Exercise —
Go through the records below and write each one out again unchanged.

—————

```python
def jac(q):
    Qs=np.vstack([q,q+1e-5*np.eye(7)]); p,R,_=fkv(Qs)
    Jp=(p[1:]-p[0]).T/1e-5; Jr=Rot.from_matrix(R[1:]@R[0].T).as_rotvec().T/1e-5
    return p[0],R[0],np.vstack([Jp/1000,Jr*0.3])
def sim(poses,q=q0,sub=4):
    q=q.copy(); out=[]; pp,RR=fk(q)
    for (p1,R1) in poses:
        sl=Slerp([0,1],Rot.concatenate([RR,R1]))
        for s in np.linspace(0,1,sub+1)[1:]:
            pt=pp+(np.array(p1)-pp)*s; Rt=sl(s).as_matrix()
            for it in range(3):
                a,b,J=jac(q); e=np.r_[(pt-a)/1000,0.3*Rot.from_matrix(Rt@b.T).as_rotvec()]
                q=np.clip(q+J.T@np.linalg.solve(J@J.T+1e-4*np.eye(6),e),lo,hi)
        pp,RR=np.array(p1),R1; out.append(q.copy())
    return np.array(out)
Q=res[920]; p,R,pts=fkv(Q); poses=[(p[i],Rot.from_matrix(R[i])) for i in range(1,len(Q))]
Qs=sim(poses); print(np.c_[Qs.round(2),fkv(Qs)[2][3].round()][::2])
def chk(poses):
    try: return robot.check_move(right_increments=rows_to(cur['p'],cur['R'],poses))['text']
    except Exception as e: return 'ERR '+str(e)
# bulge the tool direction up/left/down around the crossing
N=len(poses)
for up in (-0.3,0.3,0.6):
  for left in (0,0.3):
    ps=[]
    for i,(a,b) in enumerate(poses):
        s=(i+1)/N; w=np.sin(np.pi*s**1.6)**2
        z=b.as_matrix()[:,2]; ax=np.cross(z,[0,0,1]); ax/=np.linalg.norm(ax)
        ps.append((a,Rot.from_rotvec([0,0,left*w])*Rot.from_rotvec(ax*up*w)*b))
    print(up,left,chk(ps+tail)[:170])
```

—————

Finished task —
```python
def jac(q):
    Qs=np.vstack([q,q+1e-5*np.eye(7)]); p,R,_=fkv(Qs)
    Jp=(p[1:]-p[0]).T/1e-5; Jr=Rot.from_matrix(R[1:]@R[0].T).as_rotvec().T/1e-5
    return p[0],R[0],np.vstack([Jp/1000,Jr*0.3])
def sim(poses,q=q0,sub=4):
    q=q.copy(); out=[]; pp,RR=fk(q)
    for (p1,R1) in poses:
        sl=Slerp([0,1],Rot.concatenate([RR,R1]))
        for s in np.linspace(0,1,sub+1)[1:]:
            pt=pp+(np.array(p1)-pp)*s; Rt=sl(s).as_matrix()
            for it in range(3):
                a,b,J=jac(q); e=np.r_[(pt-a)/1000,0.3*Rot.from_matrix(Rt@b.T).as_rotvec()]
                q=np.clip(q+J.T@np.linalg.solve(J@J.T+1e-4*np.eye(6),e),lo,hi)
        pp,RR=np.array(p1),R1; out.append(q.copy())
    return np.array(out)
Q=res[920]; p,R,pts=fkv(Q); poses=[(p[i],Rot.from_matrix(R[i])) for i in range(1,len(Q))]
Qs=sim(poses); print(np.c_[Qs.round(2),fkv(Qs)[2][3].round()][::2])
def chk(poses):
    try: return robot.check_move(right_increments=rows_to(cur['p'],cur['R'],poses))['text']
    except Exception as e: return 'ERR '+str(e)
# bulge the tool direction up/left/down around the crossing
N=len(poses)
for up in (-0.3,0.3,0.6):
  for left in (0,0.3):
    ps=[]
    for i,(a,b) in enumerate(poses):
        s=(i+1)/N; w=np.sin(np.pi*s**1.6)**2
        z=b.as_matrix()[:,2]; ax=np.cross(z,[0,0,1]); ax/=np.linalg.norm(ax)
        ps.append((a,Rot.from_rotvec([0,0,left*w])*Rot.from_rotvec(ax*up*w)*b))
    print(up,left,chk(ps+tail)[:170])
```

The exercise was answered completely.